Researchers test hearing by looking at dilation of people's eyes

The approach is being developed as a potential way to test hearing in babies, young adults with developmental disabilities and adults suffering from a stroke or illness — populations where direct responses are not possible.

In the experiments, changes in pupil size of 31 adults were monitored with eye-tracking technology for about three seconds as they performed a traditional tone-based hearing test while also staring at an object on a monitor. Dilation in all subjects matched their subsequent push-button responses, when prompted by a question mark on the screen, signifying whether or not a tone was heard.

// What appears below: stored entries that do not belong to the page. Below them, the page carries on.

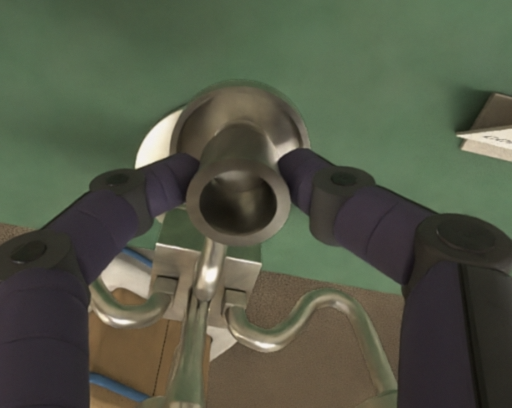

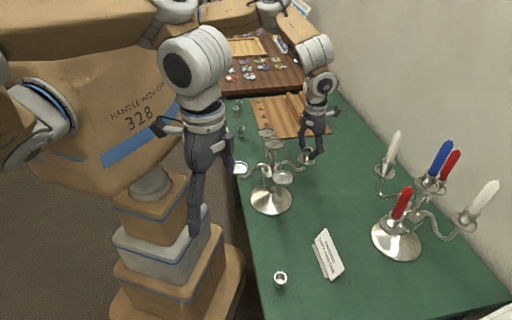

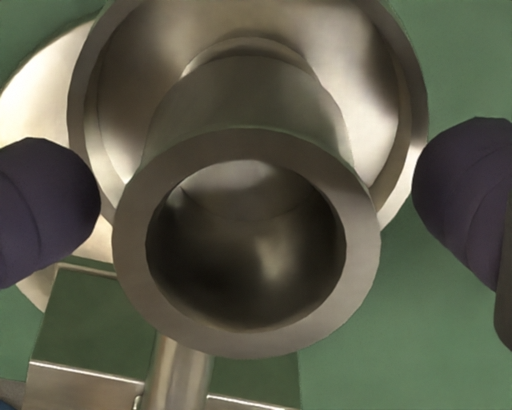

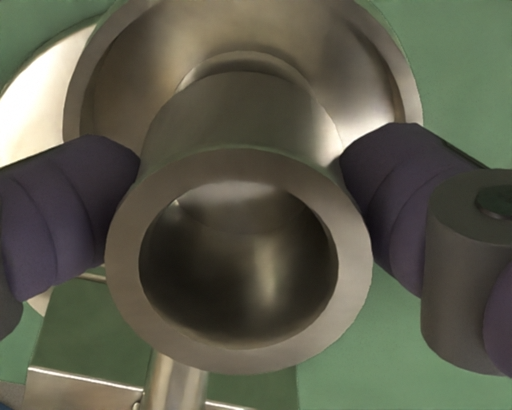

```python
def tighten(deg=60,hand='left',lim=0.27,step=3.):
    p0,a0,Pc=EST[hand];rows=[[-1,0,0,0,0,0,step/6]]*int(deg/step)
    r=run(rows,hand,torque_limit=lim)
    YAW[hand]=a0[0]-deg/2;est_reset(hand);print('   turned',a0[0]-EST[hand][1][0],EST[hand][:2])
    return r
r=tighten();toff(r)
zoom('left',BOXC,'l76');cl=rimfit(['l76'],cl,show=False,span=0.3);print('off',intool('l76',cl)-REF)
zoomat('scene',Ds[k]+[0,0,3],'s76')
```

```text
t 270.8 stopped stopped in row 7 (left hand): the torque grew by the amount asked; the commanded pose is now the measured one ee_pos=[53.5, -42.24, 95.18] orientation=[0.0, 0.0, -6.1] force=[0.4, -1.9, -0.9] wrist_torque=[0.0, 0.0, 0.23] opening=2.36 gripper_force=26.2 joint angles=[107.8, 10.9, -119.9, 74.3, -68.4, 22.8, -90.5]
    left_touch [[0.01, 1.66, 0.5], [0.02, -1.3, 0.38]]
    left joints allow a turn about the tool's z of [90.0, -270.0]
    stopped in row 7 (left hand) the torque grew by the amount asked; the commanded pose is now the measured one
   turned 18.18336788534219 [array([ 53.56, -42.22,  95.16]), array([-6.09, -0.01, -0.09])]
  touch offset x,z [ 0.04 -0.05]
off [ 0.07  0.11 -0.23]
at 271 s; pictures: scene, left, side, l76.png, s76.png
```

The project, detailed in an open-access paper published online last month in the Journal of the Association for Research in Otolaryngology, was inspired more than a decade ago when the study’s lead author, Avinash Singh Bala, noticed changes in the pupils of barn owls in response to unexpected noises in their environment.

In the interim, Bala and co-author Terry T. Takahashi — whose lab studies how owls hear and process sounds — researched how an eye-focused hearing exam could produce results with the same sensitivity as traditional tone-based exams.

“This study is a proof of concept that this is possible,” said Bala, a researcher in Takahashi’s lab in the UO Institute of Neuroscience. “The first time we tested a human subject’s pupil response was in 1999. We knew it could work, but we had to optimize the approach for capturing the detection of the quietest sounds.”

In the research, a traditional hearing exam and eye-tracking methods were done simultaneously to allow for comparison. A dot appeared on the screen, and tones at 1, 2, 4 and 8 kilohertz were played at randomized delays to make sure subjects couldn’t predict when the sound would appear.

Pupil size was tracked for at least one second before the sound, and two seconds after the sound. Then, the dot on the screen changed to a question mark, cuing participants to push one of two buttons to indicate whether or not they heard the sound. Since just pushing a button can change pupil size, the button press task was delayed until after pupil size had been tracked for two seconds.

“In this project we randomized the timing of the tone’s pulsing in relation to the dots, which also helped us avoid the expectation of a tone within a pattern,” said Takahashi, a professor of biology and member of the Institute of Neuroscience.

Pupils began to change within 250 milliseconds, about one quarter of a second, of the sound stimulus. The swiftness of the response, Bala said, allowed the team “to see and establish causality.”

“What we found was that pupil dilation was as sensitive as the button-press method,” Bala said. “We had presented early data analyses at conferences, and there was a lot of resistance to the idea that by using an involuntary response we could get results as good as button-press data.”

Internal grants from the UO supported the research. Elizabeth A. Whitchurch, a former doctoral student now at Humboldt State University, was a co-author.

“A pupil dilation test is not as useful in adults, who can communicate with the tester,” Takahashi said. “The utility of the method is in testing people who can’t tell us whether they heard a sound — for example, babies.”

Takahashi and Bala are now part of a university-supported collaboration with Dare Baldwin, a UO psychology professor, to test the approach in babies. The two neuroscientists also have formed a UO spinout, Perceptivo LLC, to pursue development of an infant-hearing assessment.